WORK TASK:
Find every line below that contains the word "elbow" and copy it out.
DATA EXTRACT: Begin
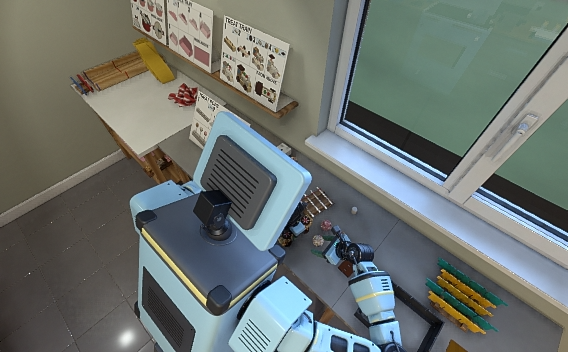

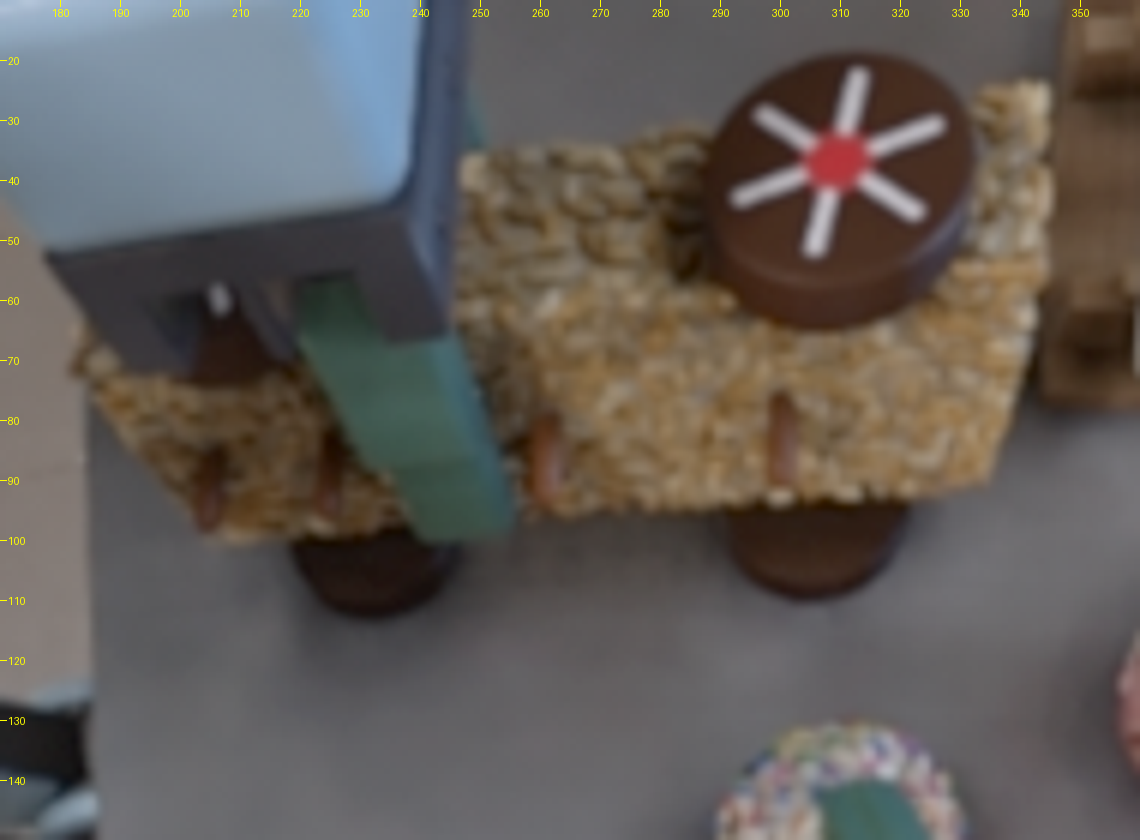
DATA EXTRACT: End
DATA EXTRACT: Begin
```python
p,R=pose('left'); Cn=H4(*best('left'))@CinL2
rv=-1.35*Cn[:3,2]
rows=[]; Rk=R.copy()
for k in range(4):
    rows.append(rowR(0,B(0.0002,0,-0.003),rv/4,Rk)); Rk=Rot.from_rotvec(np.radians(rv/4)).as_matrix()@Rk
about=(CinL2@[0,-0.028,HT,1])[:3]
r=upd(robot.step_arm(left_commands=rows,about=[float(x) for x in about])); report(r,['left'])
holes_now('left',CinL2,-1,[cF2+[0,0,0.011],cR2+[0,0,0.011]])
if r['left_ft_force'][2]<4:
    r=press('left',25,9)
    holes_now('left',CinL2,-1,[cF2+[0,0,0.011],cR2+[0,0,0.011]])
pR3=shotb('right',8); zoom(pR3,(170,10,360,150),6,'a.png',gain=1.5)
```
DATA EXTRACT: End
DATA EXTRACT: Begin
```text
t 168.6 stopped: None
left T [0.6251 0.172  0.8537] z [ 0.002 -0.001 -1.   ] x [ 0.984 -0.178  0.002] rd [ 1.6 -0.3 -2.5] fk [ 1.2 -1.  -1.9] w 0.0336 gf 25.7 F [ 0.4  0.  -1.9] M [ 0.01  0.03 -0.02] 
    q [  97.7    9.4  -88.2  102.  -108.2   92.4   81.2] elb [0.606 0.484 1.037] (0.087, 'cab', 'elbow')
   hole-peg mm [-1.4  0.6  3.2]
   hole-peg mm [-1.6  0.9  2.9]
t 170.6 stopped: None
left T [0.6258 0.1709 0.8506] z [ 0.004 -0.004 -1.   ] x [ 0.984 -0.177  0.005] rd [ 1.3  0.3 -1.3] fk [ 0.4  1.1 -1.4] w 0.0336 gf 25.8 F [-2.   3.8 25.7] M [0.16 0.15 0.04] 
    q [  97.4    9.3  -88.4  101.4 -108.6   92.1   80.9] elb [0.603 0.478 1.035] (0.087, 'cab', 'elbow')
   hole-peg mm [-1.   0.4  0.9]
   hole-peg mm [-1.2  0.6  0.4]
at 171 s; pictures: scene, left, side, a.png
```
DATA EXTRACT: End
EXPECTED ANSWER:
    q [  97.7    9.4  -88.2  102.  -108.2   92.4   81.2] elb [0.606 0.484 1.037] (0.087, 'cab', 'elbow')
    q [  97.4    9.3  -88.4  101.4 -108.6   92.1   80.9] elb [0.603 0.478 1.035] (0.087, 'cab', 'elbow')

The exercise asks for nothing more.